Das Gemälde passt in das Umfeld, in dem sich der Maler bewegte: Giorgione arbeitete für einen Zirkel junger Männer, die sich in Venedig in sogenannten Strumpfhosengesellschaften trafen, benannt nach der bunten Herrenmode jener Zeit. Dort las man gemeinsam Liebesgedichte, musizierte und sehnte sich nach mehr Poesie im Leben, denn die Ehe war ein rein ökonomisches Zweckbündnis. Die Lust hatte da kaum Platz. Sicher schwärmten einige dieser jungen Männer auch für ihr eigenes Geschlecht und Personen, die wir heute als nonbinär bezeichnen würden. Der Jüngling auf Giorgiones Bild wirkt androgyn im Auftreten, er entspricht nicht dem traditionellen Ideal eines Kriegers oder patriarchalen Kaufmanns.

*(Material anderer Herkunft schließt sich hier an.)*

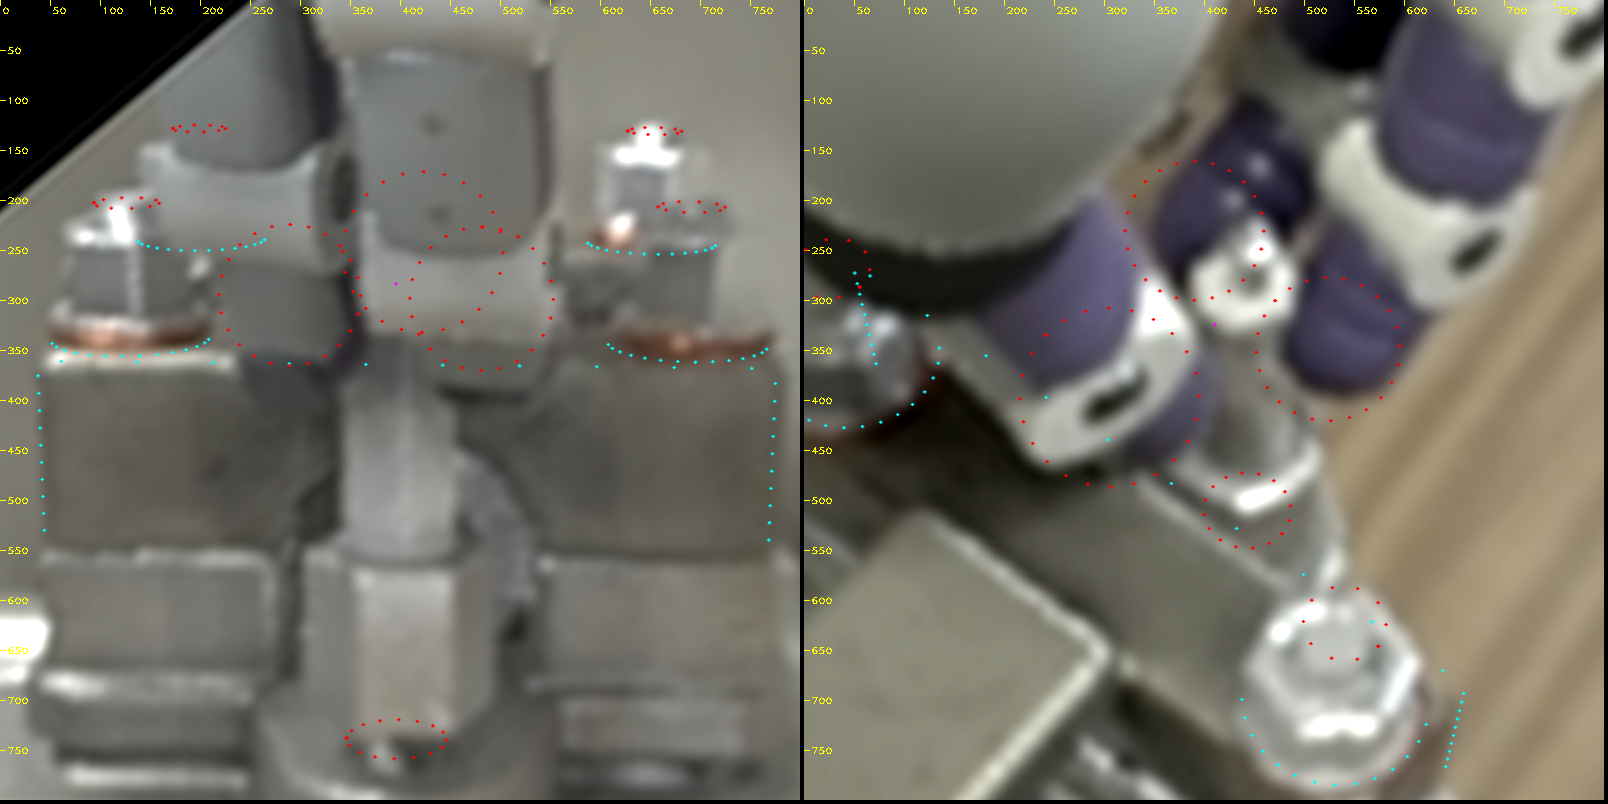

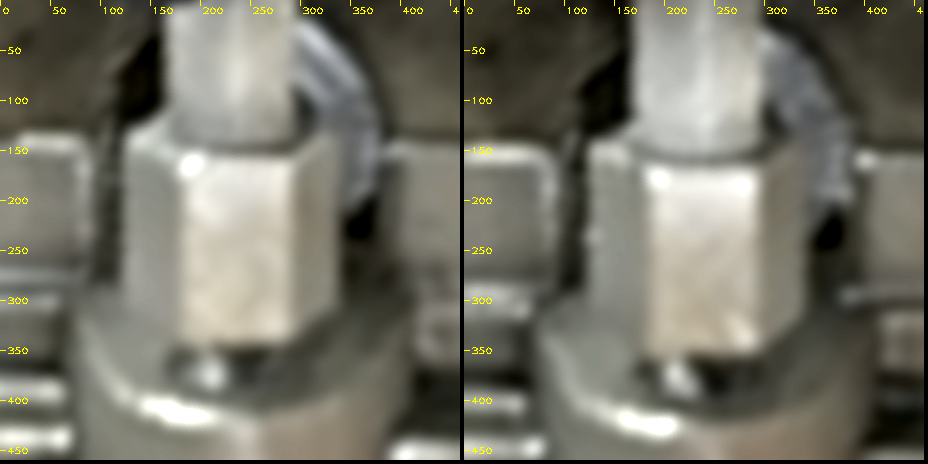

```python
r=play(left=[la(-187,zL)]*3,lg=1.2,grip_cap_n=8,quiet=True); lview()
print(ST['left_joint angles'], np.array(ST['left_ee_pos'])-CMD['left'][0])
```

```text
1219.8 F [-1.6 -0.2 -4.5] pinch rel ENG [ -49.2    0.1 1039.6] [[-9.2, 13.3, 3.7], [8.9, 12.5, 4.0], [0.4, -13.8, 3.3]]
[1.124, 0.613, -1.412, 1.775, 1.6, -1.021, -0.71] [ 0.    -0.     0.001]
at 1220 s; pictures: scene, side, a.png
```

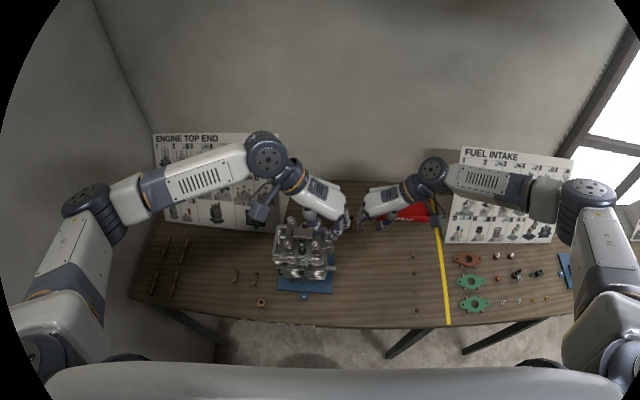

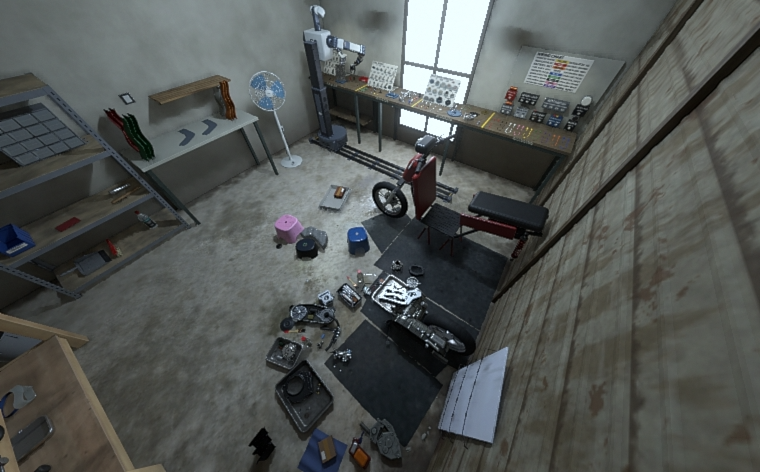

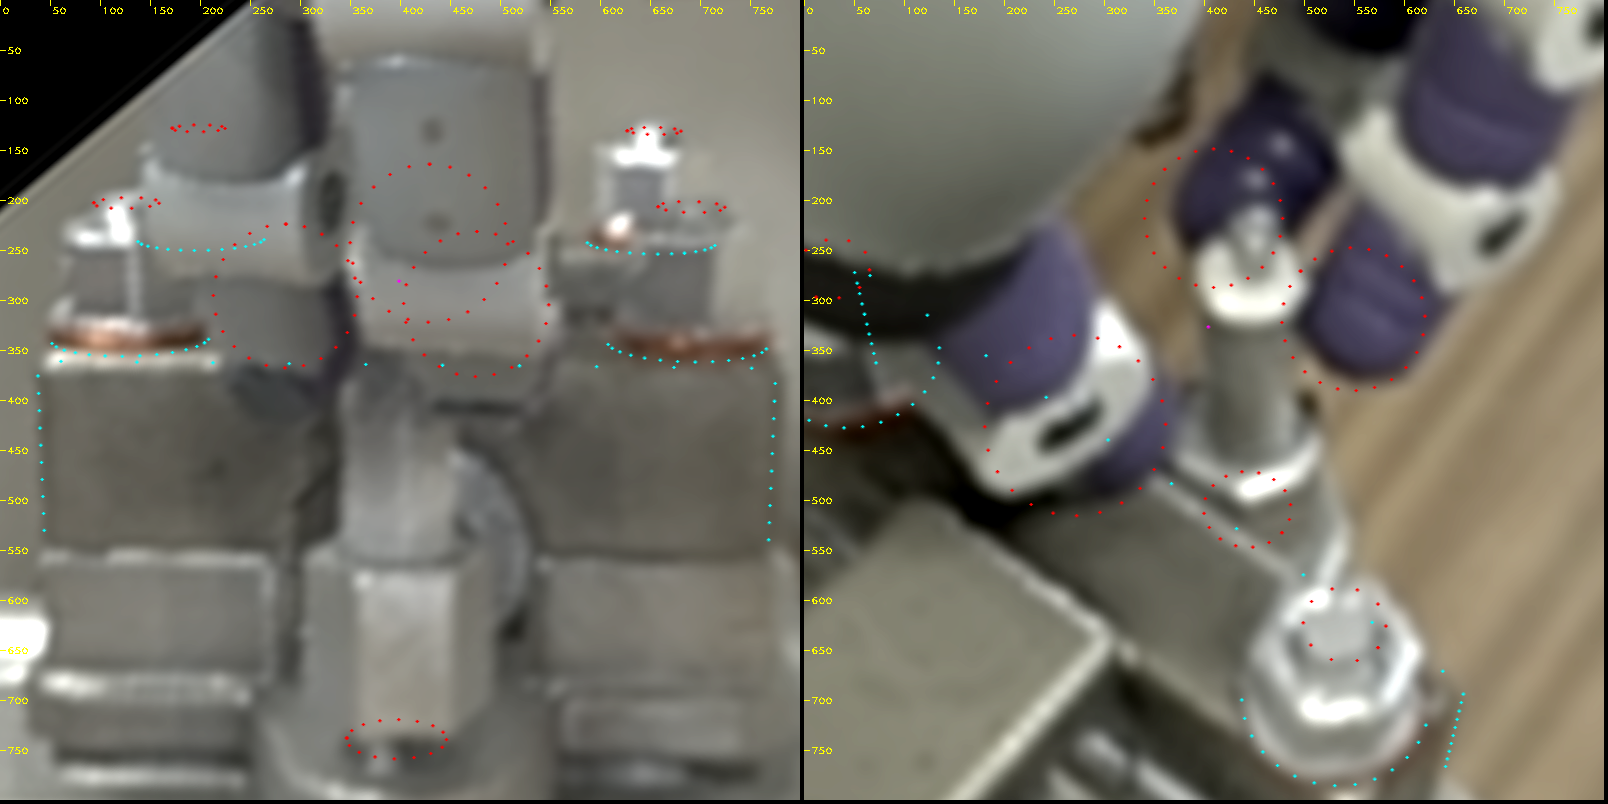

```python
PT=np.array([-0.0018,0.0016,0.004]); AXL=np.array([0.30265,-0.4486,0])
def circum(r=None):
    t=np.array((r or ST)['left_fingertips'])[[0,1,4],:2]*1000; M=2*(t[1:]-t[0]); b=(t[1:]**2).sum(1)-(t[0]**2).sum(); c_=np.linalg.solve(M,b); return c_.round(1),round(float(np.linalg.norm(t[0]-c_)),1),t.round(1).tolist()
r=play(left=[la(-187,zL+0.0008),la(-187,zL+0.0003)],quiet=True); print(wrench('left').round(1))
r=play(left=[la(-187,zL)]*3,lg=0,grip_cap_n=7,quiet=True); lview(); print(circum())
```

In der Renaissance wertete man männliche Homosexualität offiziell als "Sodomie" ab, aber in Städten wie Florenz und Venedig waren sexuelle Kontakte von erwachsenen Männern und noch unverheirateten Jünglingen weit verbreitet. Das war verboten, galt aber auch nicht als besonders skandalös oder gar pathologisch. Manche Männer, wie beispielsweise Leonardo da Vinci, lebten dauerhaft mit Jüngeren zusammen; für viele andere war die Männerliebe nur eine Phase. Homo- und Bisexualität sowie Androgynität gab und gibt es in allen Gesellschaften. Die Frage ist nur, wie sichtbar das sein darf. In der italienischen Renaissance war es sichtbar, etwa in Kunstwerken wie diesem.
Heute tobt gerade in den USA ein Kulturkampf um die Sichtbarkeit von queeren Personen. Transpersonen werden aus dem Militär verstoßen, Institutionen müssen Begriffe wie LGBTQ und selbst "Women" streichen. Nonbinäre bekommen Probleme bei der Einreise. Im Vergleich mit anderen Zeiten erscheint das eine Verarmung der Kultur zu sein.